特に都市部では市民の経済レベルの向上にともない、多くの人たちが自家用車を手に入れ、もはやクルマは『憧れの消費財』ではなくなってきています。
初めての国産の乗用車「紅旗」が登場したのは1959年、中国の建国記念日、国慶節に行なわれたパレードでした。30台の「紅旗」が天安門広場を堂々と行く姿を見て、多くの市民達が祖国の科学技術の進歩を誇りに感じたのでした。
この30台の「紅旗」の製造は周恩来総理など、当時の指導者から絶大な支援を受けていました。製造を担当したのは「第一自動車グループ」です。当然、乗用車製造のノウハウなどほとんどなく、中古のアメリカ産の車を見本として製造しました。
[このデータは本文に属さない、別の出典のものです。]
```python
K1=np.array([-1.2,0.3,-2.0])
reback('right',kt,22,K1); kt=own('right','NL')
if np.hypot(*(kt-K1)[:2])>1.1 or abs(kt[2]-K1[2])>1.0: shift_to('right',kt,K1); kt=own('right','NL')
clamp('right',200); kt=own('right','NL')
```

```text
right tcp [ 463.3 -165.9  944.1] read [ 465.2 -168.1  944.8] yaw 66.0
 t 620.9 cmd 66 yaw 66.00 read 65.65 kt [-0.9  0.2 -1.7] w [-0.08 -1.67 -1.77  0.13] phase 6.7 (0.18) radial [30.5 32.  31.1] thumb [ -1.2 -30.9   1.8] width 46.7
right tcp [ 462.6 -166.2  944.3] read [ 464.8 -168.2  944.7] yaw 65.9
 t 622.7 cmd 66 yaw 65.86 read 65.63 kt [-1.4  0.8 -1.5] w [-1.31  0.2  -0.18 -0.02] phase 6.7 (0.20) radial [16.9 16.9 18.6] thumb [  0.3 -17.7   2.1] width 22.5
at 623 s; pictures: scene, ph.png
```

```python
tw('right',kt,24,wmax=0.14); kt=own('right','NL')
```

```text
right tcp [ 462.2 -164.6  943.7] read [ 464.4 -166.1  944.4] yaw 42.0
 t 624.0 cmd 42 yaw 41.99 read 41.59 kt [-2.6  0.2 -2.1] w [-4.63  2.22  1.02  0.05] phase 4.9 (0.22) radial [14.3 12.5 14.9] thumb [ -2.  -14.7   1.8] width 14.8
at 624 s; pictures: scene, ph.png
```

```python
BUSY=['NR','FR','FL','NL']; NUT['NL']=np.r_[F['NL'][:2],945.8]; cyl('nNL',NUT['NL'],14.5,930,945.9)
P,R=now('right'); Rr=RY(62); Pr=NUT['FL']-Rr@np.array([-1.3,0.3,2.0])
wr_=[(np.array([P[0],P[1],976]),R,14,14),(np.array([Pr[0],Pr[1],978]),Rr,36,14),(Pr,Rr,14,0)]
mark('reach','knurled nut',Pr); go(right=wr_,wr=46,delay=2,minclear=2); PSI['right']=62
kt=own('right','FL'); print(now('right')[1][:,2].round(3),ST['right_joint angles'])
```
この「紅旗」のドアには五つの旗が掲げられていました。これは労働者、農民、兵士、学生、商人を表すものでした。この五つの旗はその後、毛沢東思想を表す一つの旗となりました。細かいところに歴史を反映しているのです。
1980年代後半から、中国の自動車業界はにわかに活況をおびてきます。合弁企業の出現です。ヨーロッパのフォルクスワーゲンや、シトロエン、アメリカのGM、そして、日本の日産、トヨタ、マツダ、韓国のヒュンダイなどがそれぞれ、中国大陸に進出し、中国メーカーとの合弁企業を作り上げました。その後、中国の自動車産業はますます盛んとなり、大陸で生産される自動車の質は、高い評価を受けるようになってきました。
さて、中国自動車産業を支えた人たちの中には、こういった合弁企業に母国から派遣された多くの外国人がいます。彼らは、まだ未開拓だった中国の自動車市場に夢を持ってやってきて、たゆまぬ努力を重ね、今のこの活発な自動車市場の礎を築いたのです。